US Secretary of State Mike Pompeo said the launch violated the United Nations Security Council Resolution 2231, which endorses the 2015 Iran nuclear deal. Ironically enough, the Trump
administration illegally abandoned the multi-lateral agreement in 2018.

Pompeo also echoed calls by Israeli leaders to hold Iran accountable for the launch, which they claimed was used as cover to expand Iran’s ballistic missile program.

There is even hearsay that the US is preparing to send the case to the Security Council for further action. 

But did the launch really breach international law?

The UNSC Resolution 2231 calls on Iran to avoid “any activity related to ballistic missiles designed to be capable of delivering nuclear weapons, including launches using such ballistic missile technology.”

Iran has time and again made it clear that it has no plans to develop nuclear weapons or missiles capable of delivering such warheads, the main initiative behind the nuclear deal, known as the Joint Comprehensive Plan of Action, with the P5+1 nations—the US, the UK, France, China, Russia and Germany.

The resolution asks Iran to not undertake such test for a period of eight years, provided that other parties to the deal meet their commitments.

Iran has already cut back on most of its commitments under the landmark agreement following Washington’s exit and Europe’s failure to deliver its end of the bargain to protect trade.

The missile test ban, which experts say is non-binding and adhering to it is rather a gesture of good will by Iran, is expected to be terminated in fall.

All of this aside, there is still no evidence to back up America’s claims of Iran’s race being towards a nuclear weapon as the International Atomic Energy Agency (IAEA) and the other signatories to the JCPOA admit that Iran has fulfilled all of its promises.

So when it comes to Pompeo’s remarks about the violation of the UN resolution, perhaps Russian Foreign Ministry spokeswoman Maria Zakharova has the best answer.

"This would not be the first time that a nation that has flagrantly breached the norms of international law and violated UNSC resolution 2231 is trying to deflect international condemnation by baselessly accusing Iran of noncompliance with the requirements of the Security Council," she said Thursday.

“There are no, there have never been, and hopefully there will never be nuclear weapons in Iran. Iran, adhering to the resolution, does not develop, test or use ballistic missiles capable of carrying nuclear weapons, unlike the United States, which surprises the world every single day with news about plans to develop their nuclear missile capabilities," she added.
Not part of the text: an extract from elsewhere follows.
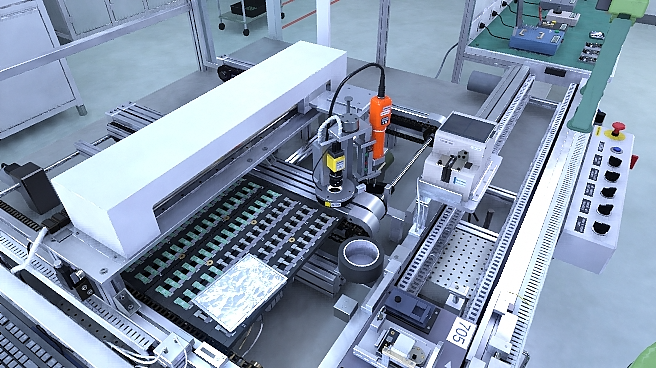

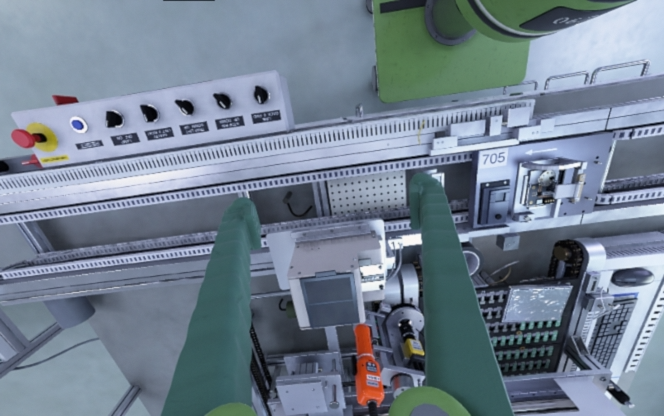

With all this in mind, it is safe to assume that Washington will never succeed in forcing Iran to back away from expanding its defensive power, specially considering how it is surrounded by US-allied regimes that falsely view Iran as their main enemy and keep stockpiling weapons of all kinds in the futile quest of stopping its growing influence.

There is also the question of what exactly gives Washington the right to undermine Iran’s defense power while being in possession of the world’s largest nuclear arsenal and spending billions more to upgrade it?

Given that the US is thousands of miles away from the Middle East region and has spent the past four decades implementing hostile policies against Iran, it seems that the answer to this and many other questions lay inside the US, where the Trump administration is under immense pressure for its disastrous handling of the coronavirus outbreak.